Voiceprint identification can be defined as a combination of both aural (listening) and spectrographic (instrumental) comparison of one or more known voices with an unknown voice for the purpose of identification or elimination. From 1967 until the present, more than 7,000 voice identification cases have been processed by certified voiceprint examiners.

Voice identification is part of a larger forensic role known as acoustic analyses, which involves tape filtering and enhancement, tape authentication, gunshot acoustics, reconstruction of conversations and the analysis of any other questioned acoustic event.


The fundamental theory for voice identification rests on the premise that every voice is individually characteristic enough to distinguish it from others through voiceprint analysis. The first factor in determining voice uniqueness lies in the sizes of the vocal cavities, such as the throat, nasal, and oral cavities, and the shape, length and tension of the individual's vocal cords located in the larynx. The likelihood that two people would have all their vocal cavities the same size and configuration and coupled identically appears very remote.

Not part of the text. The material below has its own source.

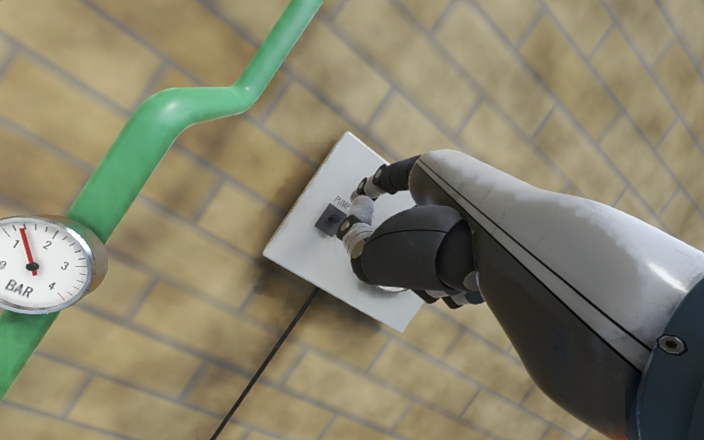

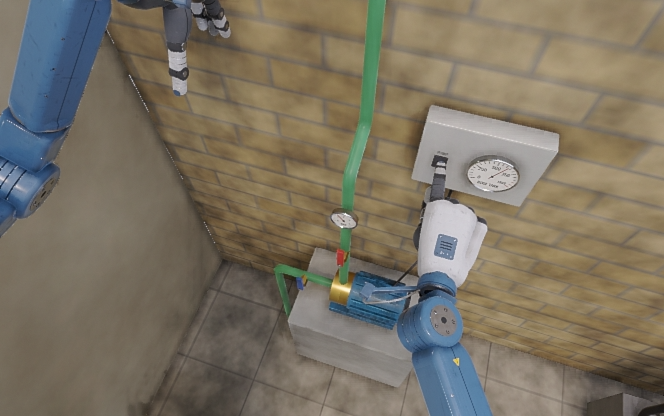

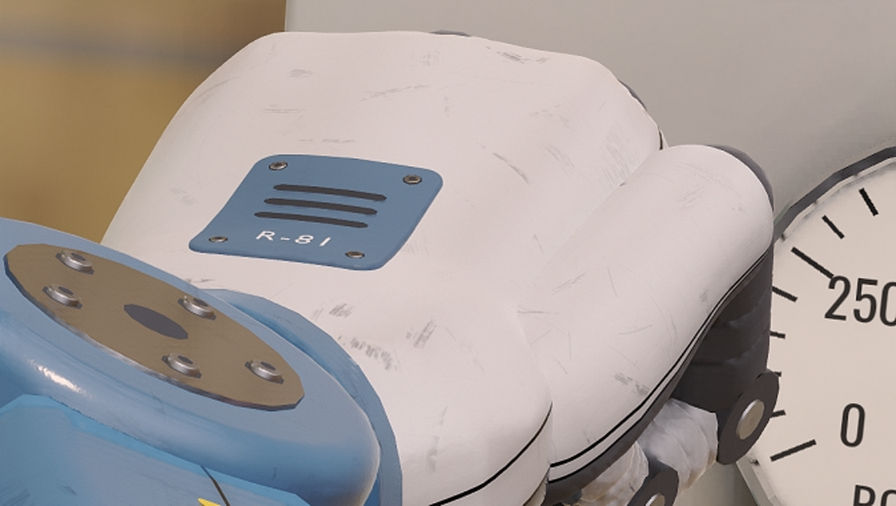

The second factor in determining voice uniqueness lies in the manner in which the articulators or muscles of speech are manipulated during speech. The likelihood that two people could develop identical use patterns of their articulators also appears very remote.


Several studies have been published evidencing the ability to reliably identify voices under certain conditions, and a Federal Bureau of Investigation survey of its own performance in the examination of 2,000 forensic cases revealed an error rate of 0.31 percent for false identifications, and 0.53 percent for false eliminations (Overall error rate <1%). (see Koenig, b.e., acoustical society of America, 79:2088-2090.)

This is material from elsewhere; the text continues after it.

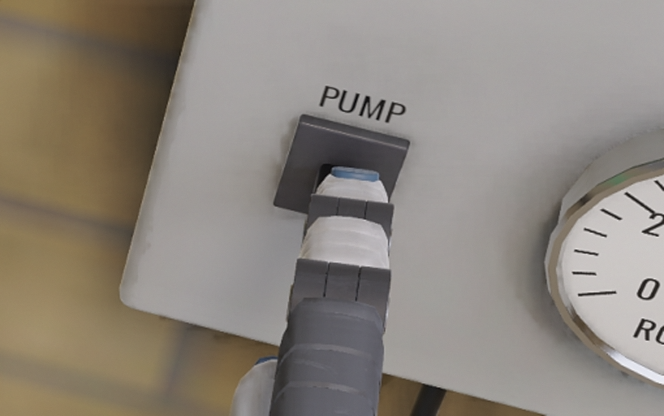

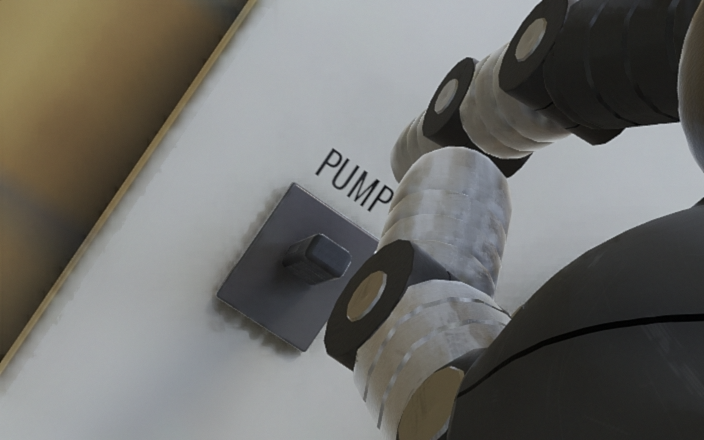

To facilitate the visual comparisons of voices, a sound spectrograph is used to analyze the complex speech waveform into a pictorial display on what is referred to as a spectrogram. The spectrogram displays the speech signal with the time along the horizontal axis, frequency on the vertical axis, and relative amplitude indicated by the degree of gray shading on the display. The spectrograms serve as a permanent record of the words spoken and facilitate the visual comparison of similar words spoken between unknown and known speaker's voices.

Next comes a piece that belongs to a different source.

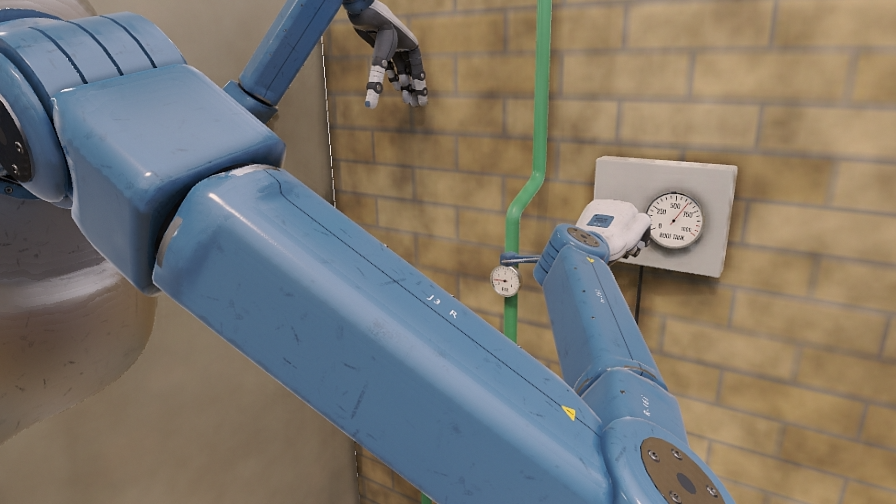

If a suspect refuses to cooperate with the investigator, a court order may be acquired compelling the suspect to produce voice recordings for the purpose of comparison. Courts have repeatedly held that requiring the accused to submit voice exemplars for the purpose of comparison for identification or elimination does not violate the suspect's Fifth Amendment rights. The investigator is wise to request that the court order specify, in detail, that the suspect give a sample of his or her voice, repeating the phrases of the questioned call in a natural conversational voice (or in a similar disguise, if that is the case) and that such sample shall be given at least three times and to the reasonable satisfaction of the investigator. Voice speech samples obtained should contain exactly the same words and phrases as those in the questioned sample because only like speech sounds are used for comparison. Because the voice, like handwriting, is dynamic and variant, several samples of each spoken phrase are desired for analysis. The evidence should be shipped in a secure container that will prevent the evidence from tearing through the packaging material. It is important to provide the examiner with information regarding the recording method, the number of calls and suspects involved, and any other information that may assist the examiner in the examination of the evidence.

Visual comparison of spectrograms involves, in general, the examination of spectrograph features of like sounds as portrayed in spectrograms in terms of time, frequency, and amplitude. Special aural comparison tapes are prepared facilitating comparison of psycholinguistic features via short-term memory. Aural cues compared include resonance quality, pitch, temporal factors, inflection, dialect, articulation, syllable grouping, breath pattern, disguise, pathologies and other peculiar speech characteristics. Several state appellate and supreme courts have admitted the evidence, as have four of five federal appellate courts. The United States Supreme Court has refused to review and decide the three cases brought before it. While the admission of aural-spectrographic voice evidence continues to be decided in various courts, the method continues to be a very important tool in the forensic arsenal.